Support from legislators was not instant. Last week, several Republicans said raising the severance tax might slow investment in the Fayetteville Shale play, which a recent University of Arkansas study projected will have a nearly $18 billion economic impact on the state through 2012, including about 11,000 new jobs.

A hypothetical 5 percent severance tax without reductions or exemptions would prompt gas companies to diminish their investments by an average of 13 percent, the study found.

"I'm a no vote," Rep. Rick Green, R-Van Buren, said Friday, noting his constituents had told him overwhelmingly they opposed the measure. "With the economic climate that's out there, I don't think it's a good time to be looking at any sort of tax increase."

Some GOP lawmakers also criticized the governor for discouraging any changes to his proposal and said the extra revenue a tax hike would generate should be distributed differently. Beebe wants the bulk of the revenue to go to road improvements.
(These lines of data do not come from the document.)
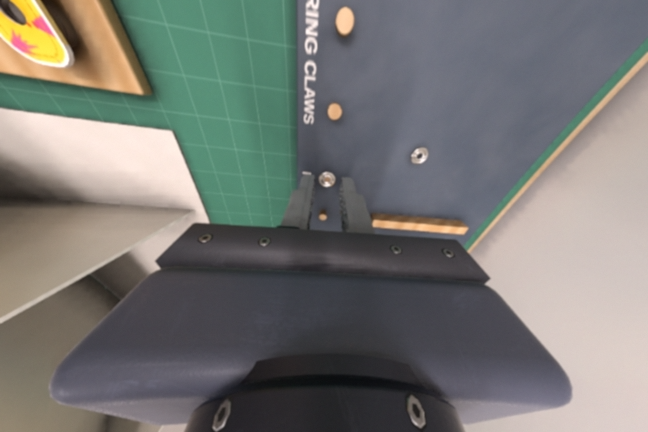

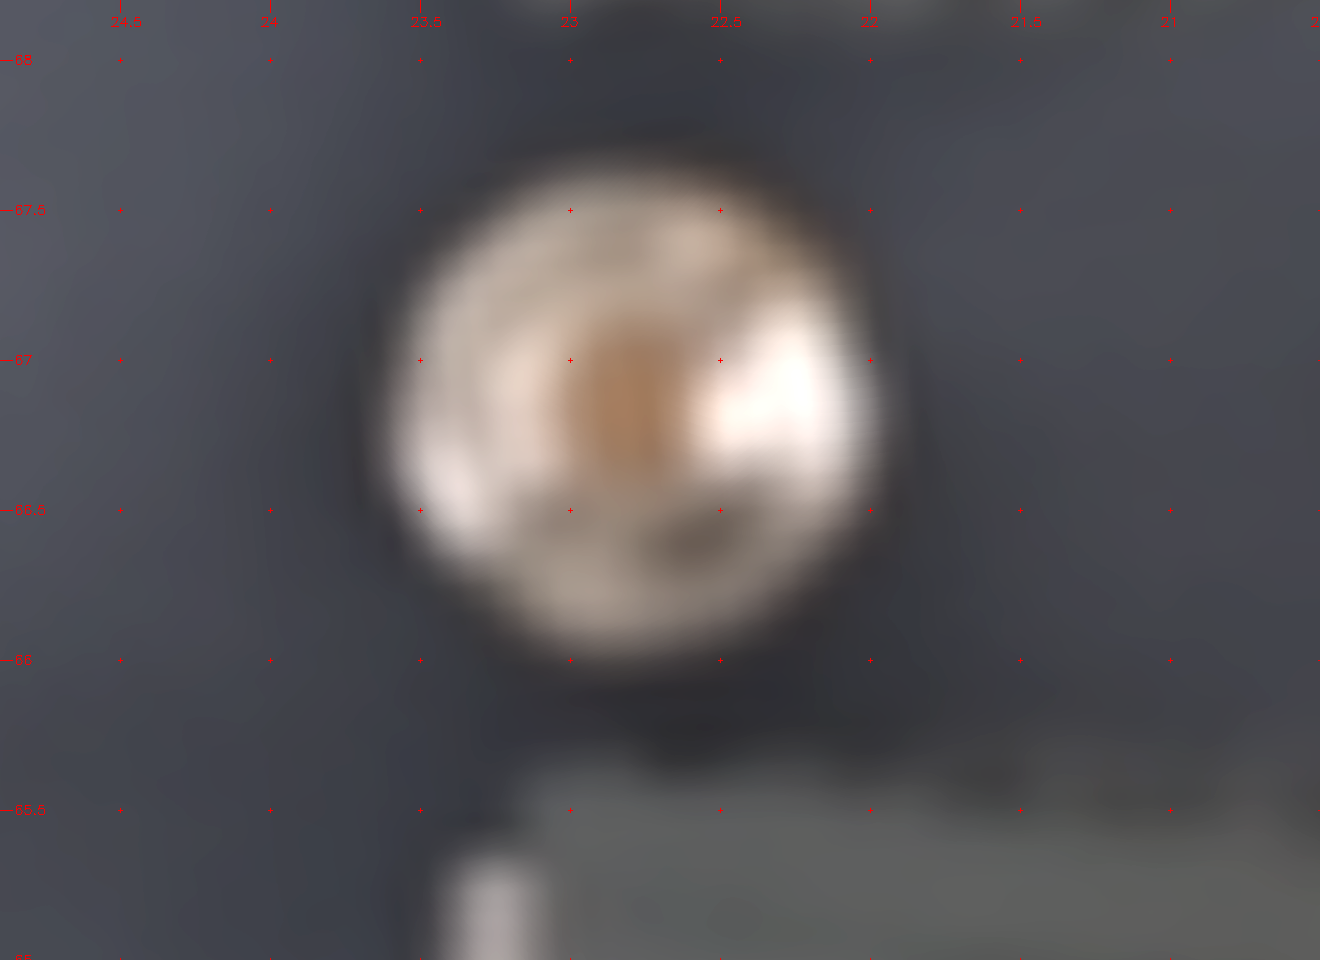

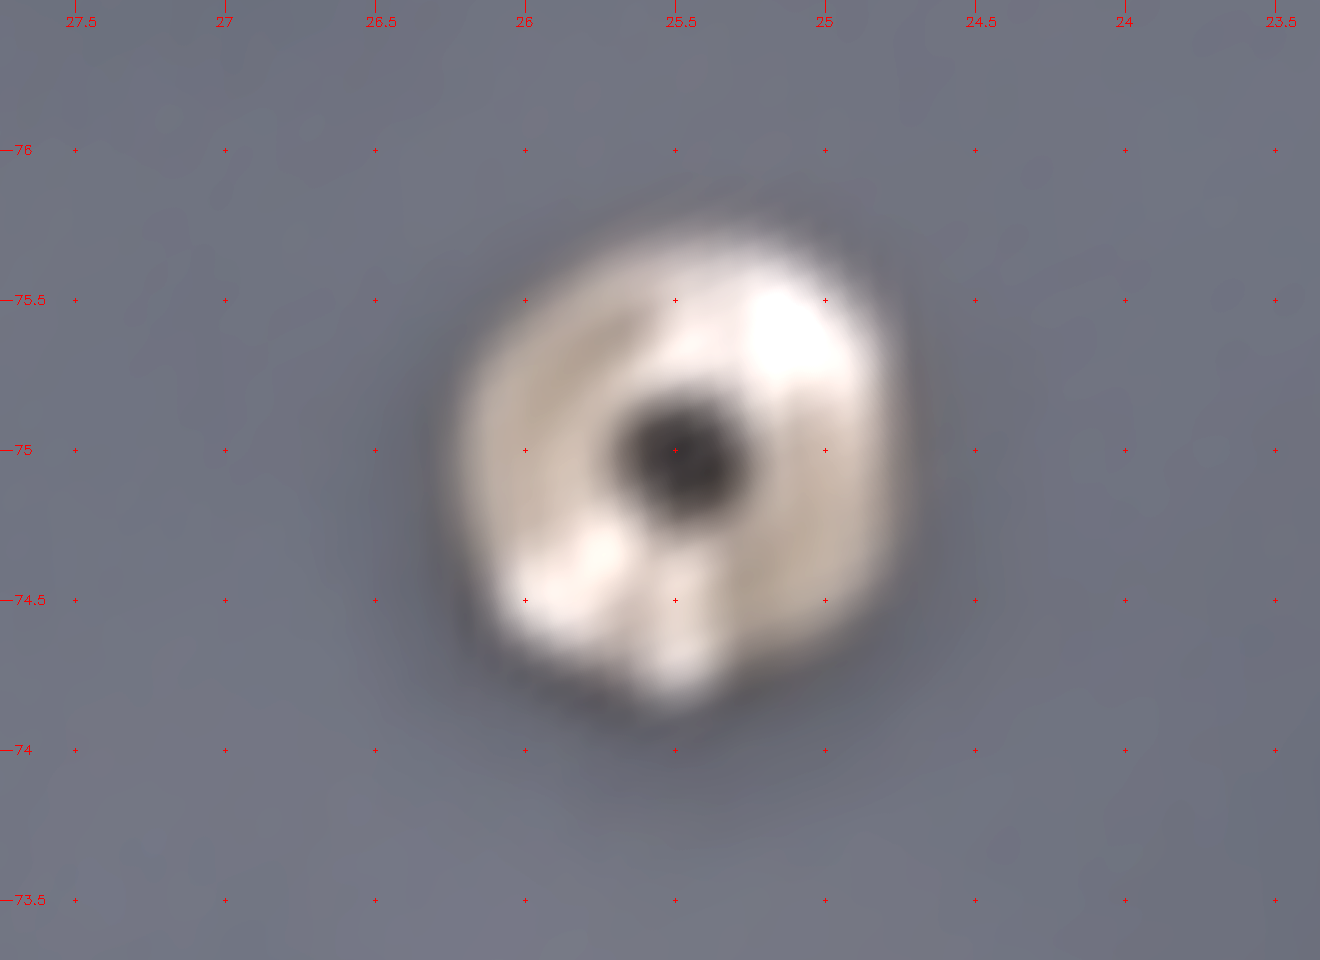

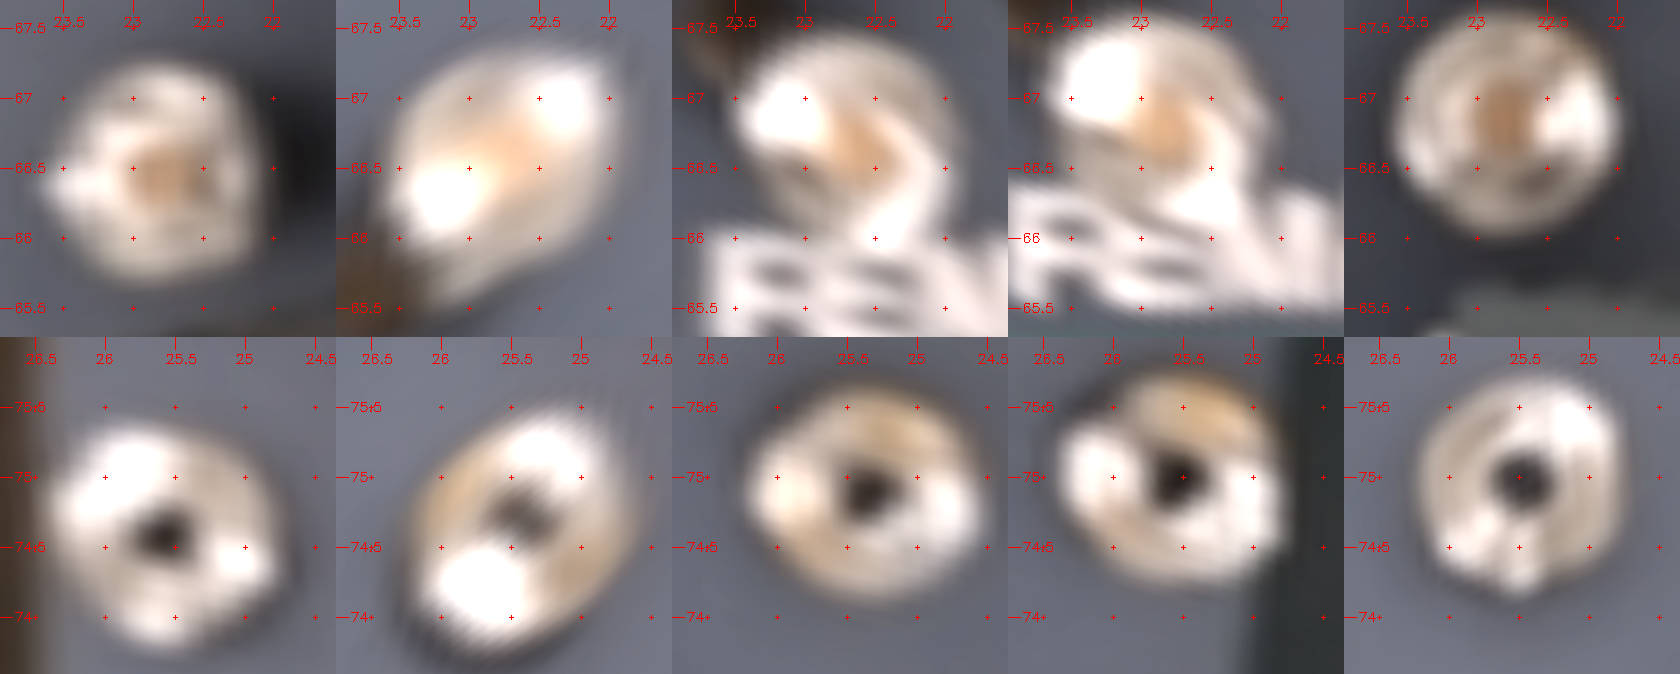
But after learning Thursday from the Bureau of Legislative Research that the overall effective tax rate, calculated after factoring in reductions and exemptions, would be 1.5 percent for the first two years of the tax, some legislators' only opposition to the proposal was that it did not raise the tax enough.

"I think that 5 percent right straight across the board (without exemptions) would pass," Rep. Junior Rogers, D-Walnut Ridge, said Friday, noting that he had committed to supporting the proposal anyway.
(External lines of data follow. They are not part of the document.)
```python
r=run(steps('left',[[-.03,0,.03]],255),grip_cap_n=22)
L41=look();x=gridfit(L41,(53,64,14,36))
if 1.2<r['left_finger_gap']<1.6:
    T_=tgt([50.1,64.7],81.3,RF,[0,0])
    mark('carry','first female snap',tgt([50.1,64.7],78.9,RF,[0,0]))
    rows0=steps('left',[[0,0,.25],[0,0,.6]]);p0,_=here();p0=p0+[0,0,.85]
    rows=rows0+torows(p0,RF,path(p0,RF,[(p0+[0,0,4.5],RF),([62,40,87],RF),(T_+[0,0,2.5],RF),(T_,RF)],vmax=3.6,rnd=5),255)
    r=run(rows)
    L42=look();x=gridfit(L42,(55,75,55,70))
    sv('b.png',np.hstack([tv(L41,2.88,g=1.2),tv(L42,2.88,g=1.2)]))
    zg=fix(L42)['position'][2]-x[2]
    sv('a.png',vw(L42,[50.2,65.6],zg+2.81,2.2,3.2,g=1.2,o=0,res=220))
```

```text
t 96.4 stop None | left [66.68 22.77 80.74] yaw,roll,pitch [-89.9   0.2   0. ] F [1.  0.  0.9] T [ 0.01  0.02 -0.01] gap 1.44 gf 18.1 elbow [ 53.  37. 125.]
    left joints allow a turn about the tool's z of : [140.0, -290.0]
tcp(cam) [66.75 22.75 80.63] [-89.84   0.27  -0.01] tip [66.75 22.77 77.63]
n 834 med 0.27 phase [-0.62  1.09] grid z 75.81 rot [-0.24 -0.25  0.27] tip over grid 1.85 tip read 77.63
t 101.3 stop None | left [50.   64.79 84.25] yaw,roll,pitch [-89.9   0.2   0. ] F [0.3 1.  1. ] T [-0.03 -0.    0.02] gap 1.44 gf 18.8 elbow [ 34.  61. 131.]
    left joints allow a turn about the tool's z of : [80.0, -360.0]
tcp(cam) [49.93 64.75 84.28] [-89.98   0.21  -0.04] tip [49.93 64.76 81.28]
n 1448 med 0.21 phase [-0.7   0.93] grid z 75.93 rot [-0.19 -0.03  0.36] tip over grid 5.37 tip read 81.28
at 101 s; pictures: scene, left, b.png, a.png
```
"There's a proposed 7 percent to be put on the ballot, and I'm not sure that wouldn't pass," Rogers said, referring to a ballot initiative by former gas executive Sheffield Nelson, who has said he will abandon his measure if Beebe's proposal passes.
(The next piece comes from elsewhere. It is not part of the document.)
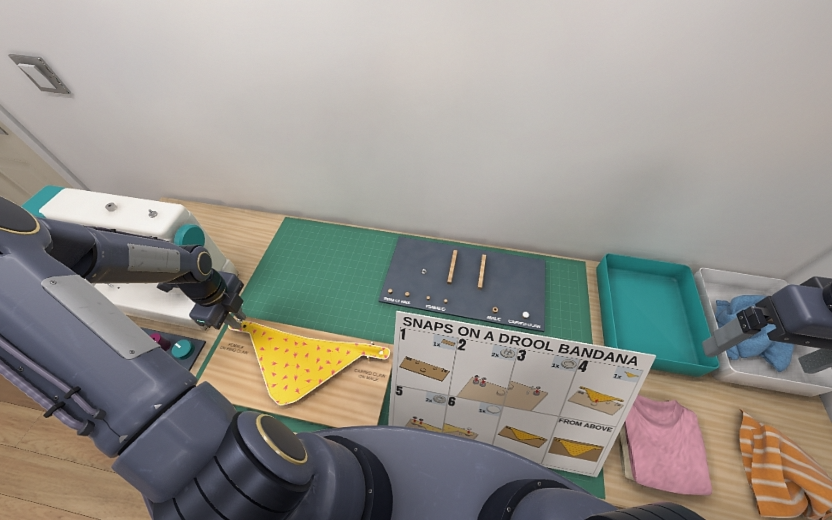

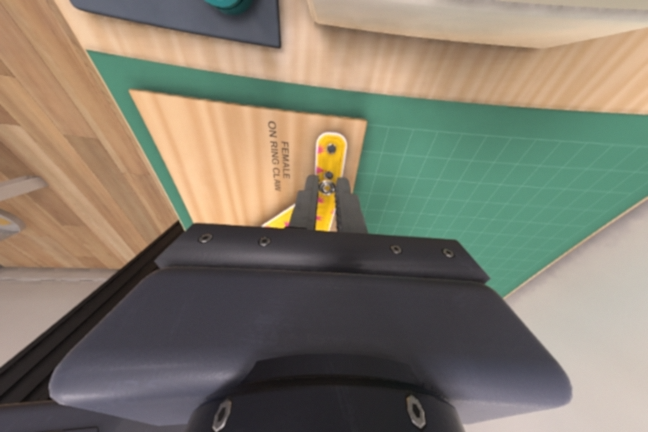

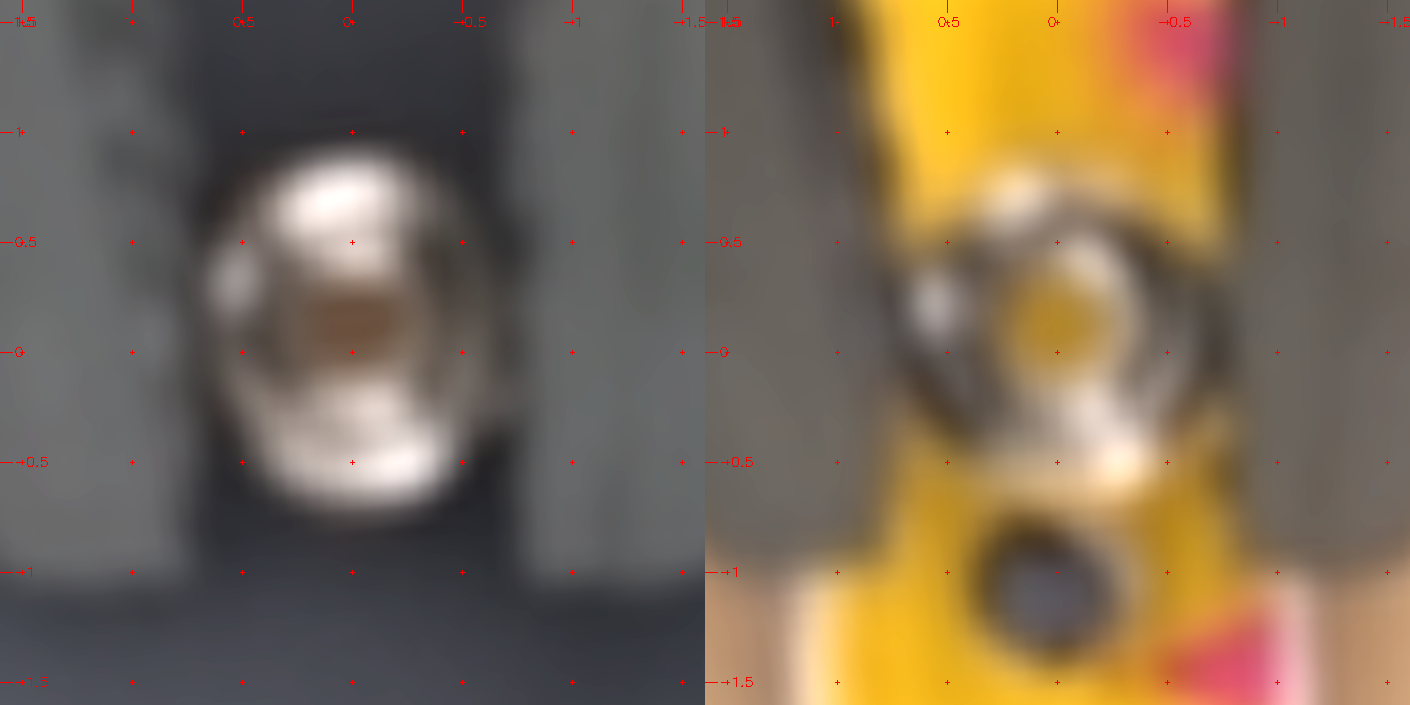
The consensus among legislators and administrative officials Thursday at a joint meeting of the House and Senate revenue and tax committees appeared to be that changing the reductions and exemptions or the rates later would require a three-fourths vote of both the House and Senate.

The legislation was intentionally drafted that way, Beebe said Friday.

"I don't want to trick anybody. We didn't want to do something and then somehow trick somebody and say, 'Well we can raise it on you or change it on you with 51 percent.'"

As proposed, the tax would generate about $57 million for the state in the first year, gradually increasing and reaching the $100 million mark by 2013, according to conservative estimates from the state Department of Finance and Administration.

Of the revenue generated, 95 percent would go to road improvements. Of that, 70 percent would go to state highways, and counties and cities would receive 15 percent each.

The remaining 5 percent would go to general revenue to replace the current tax, which amounted to less than $700,000 last year, and to fund environmental and conservation needs, Beebe said.

Beebe said he hoped the special session would last the shortest requisite length of time to pass legislation - three days - to minimize the cost to taxpayers.

The severance tax proposal was the only item on the governor's call for a special session. Beebe said he might amend the call to include technical changes to Arkansas' marriage-age law and legislation regarding the unitary status of two Pulaski County school districts should enough legislators indicate a desire to do so.

Last year, in an attempt to set a uniform age of consent to marry in Arkansas, the Legislature inadvertently made it possible for persons of any age to marry with parental consent.

Proposed legislation would extend the deadline for the North Little Rock and Pulaski County school districts to seek unitary status. The Little Rock School District was largely released from federal court supervision of its desegregation program last year.